Talks are abound regarding restricting the supply of oil, to push the price up, but will (or should) this really happen? For decades now the world has been held to ransom, in a sense, by accepting a manipulated oil price, as it essentially is/was run by a cartel. Now that there is stronger competition, in the form of the US supply, it seems that a much lower oil price is actually viable and there is no reason that the current price, as determined by market forces, is not sustainable. OPEC’s bargaining power has decreased significantly, as essentially they are now attempting to tell some members to produce less, so that the others can make more. Nobody wants to willingly “draw the short straw”.

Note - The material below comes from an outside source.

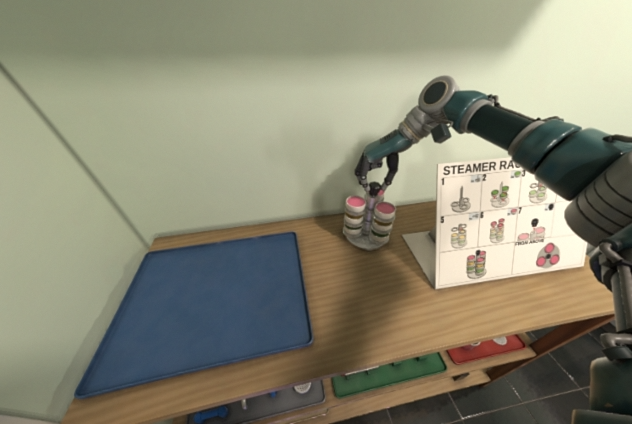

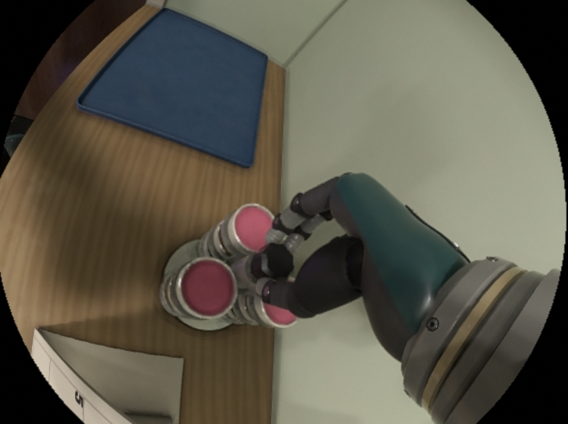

Weekly Comment - Week 49, 2014 Chart 1Also, for some time, the entire world has been concerned with the environmental and sustainability implications of using a finite resource, like fossil fuel, as a primary source of energy. The race to find the best alternative solution has been running for many years, resulting in many potentially viable options, which until recently just lacked the required levels of efficiency. That issue has been addressed over time, making it completely reasonable that the world’s reliance on oil may be reduced sooner than anticipated. The chart shows the price to produce one unit of energy through various methods. Note the grey line denoting Solar energy, which is a technology not a fuel and thus not finite. Efficiency increases and prices fall over time. Fossil fuels go the other direction.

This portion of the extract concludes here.